October 30, 2003
Sour grapes
Last night at Write Club, I was discussing my NaNoWriMo plans with Mer and Julie, just sort of verbally tracing some of the places I want the novel (tentatively titled Girls Who Wear Glasses) to go. At one point I mentioned that the main character will get out of a bad relationship and spend some time deliberately alone rather than diving into another relationship. I think it was Mer who said something about having her turn down the 'hero' of the piece for just that reason, because otherwise it might seem like she "decided" to be alone because she couldn't find anybody else. I'm paraphrasing terribly.

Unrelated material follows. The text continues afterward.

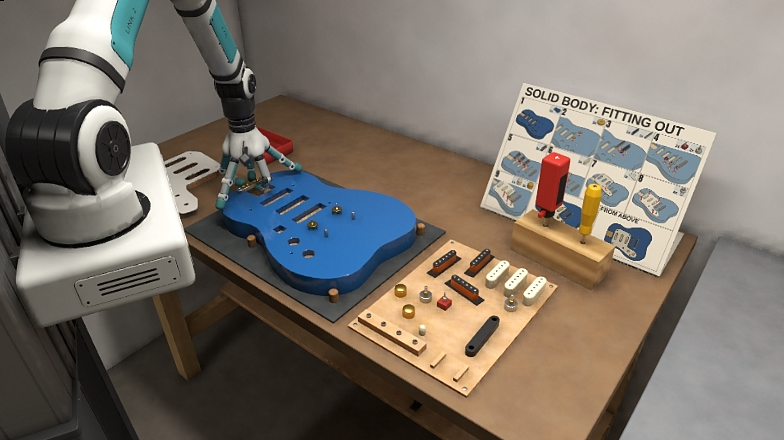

I completely know that Mer didn't direct that at me (the novel is hugely autobiographical, and I also decided to do the alone thing for a while), but it got me started thinking, particularly after the pseudo-argument my mom and I had last night. I wore makeup to my job interview, and after mentioning that it looked nice, she said, "You need to wear makeup more often, because you're getting to be of an age where you can't get away without it." Again, paraphrasing.
I had a mini-explosion of feminism all over her. I pointed out that no one would tell a 31 year old man that. To which she said, "Yeah, but no one would tell a 13 year old boy that either." Exactly, I say. I wear makeup when I want to. If the 31 year old man doesn't 'have to', then why should I? She seemed a little taken aback, but made a sort of retreat, commenting on me fighting the system. I may have given her something to think about. Of course, that something might be, "Wow, my daughter's weird."

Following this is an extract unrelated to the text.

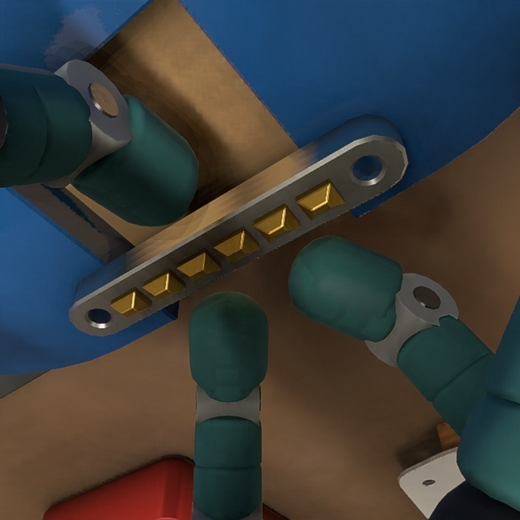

But anyway, the conjunction of the two conversations got me started thinking. What if all my activist notions are just sour grapes? I've heard the derogatory comments about women who are feminists because they can't get a man--is that me? Am I single because I choose to be or because nobody wants me? Am I into fat acceptance because I know I'll never be thin? Or worse--because I'm too lazy to try to be thin? Is it the same with all my appearance issues, like makeup and leg shaving and all of that? Did I label laziness and sloppiness as feminism because it's easier that way?

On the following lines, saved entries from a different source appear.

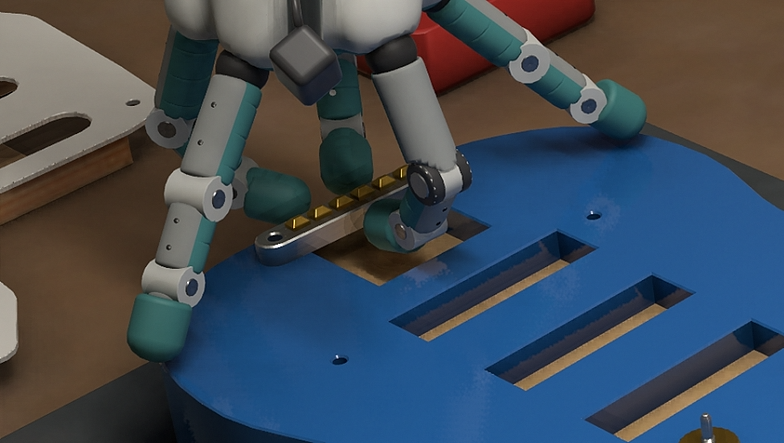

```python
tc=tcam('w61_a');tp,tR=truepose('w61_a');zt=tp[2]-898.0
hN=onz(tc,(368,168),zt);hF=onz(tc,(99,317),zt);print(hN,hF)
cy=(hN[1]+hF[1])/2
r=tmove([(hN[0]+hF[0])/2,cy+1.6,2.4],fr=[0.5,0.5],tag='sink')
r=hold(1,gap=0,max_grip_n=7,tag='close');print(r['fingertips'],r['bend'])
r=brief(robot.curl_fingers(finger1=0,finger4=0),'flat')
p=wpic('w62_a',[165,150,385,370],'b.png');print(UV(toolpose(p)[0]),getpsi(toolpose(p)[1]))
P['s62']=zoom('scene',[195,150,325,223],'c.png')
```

Am I single because it's easier than trying to find love? I mean, you never get rejected if you don't put yourself out there, right? It's not that I'm totally uninterested in finding Mr. (or hell, Ms.) Right, it's just that there doesn't seem to be any real percentage in spending huge amounts of time and energy trying to track them down.
Am I just lazy? I don't think so. But right now I'm not sure. I feel like I'm calling this enormous portion of my life into question and I'm not really sure I want to answer those questions.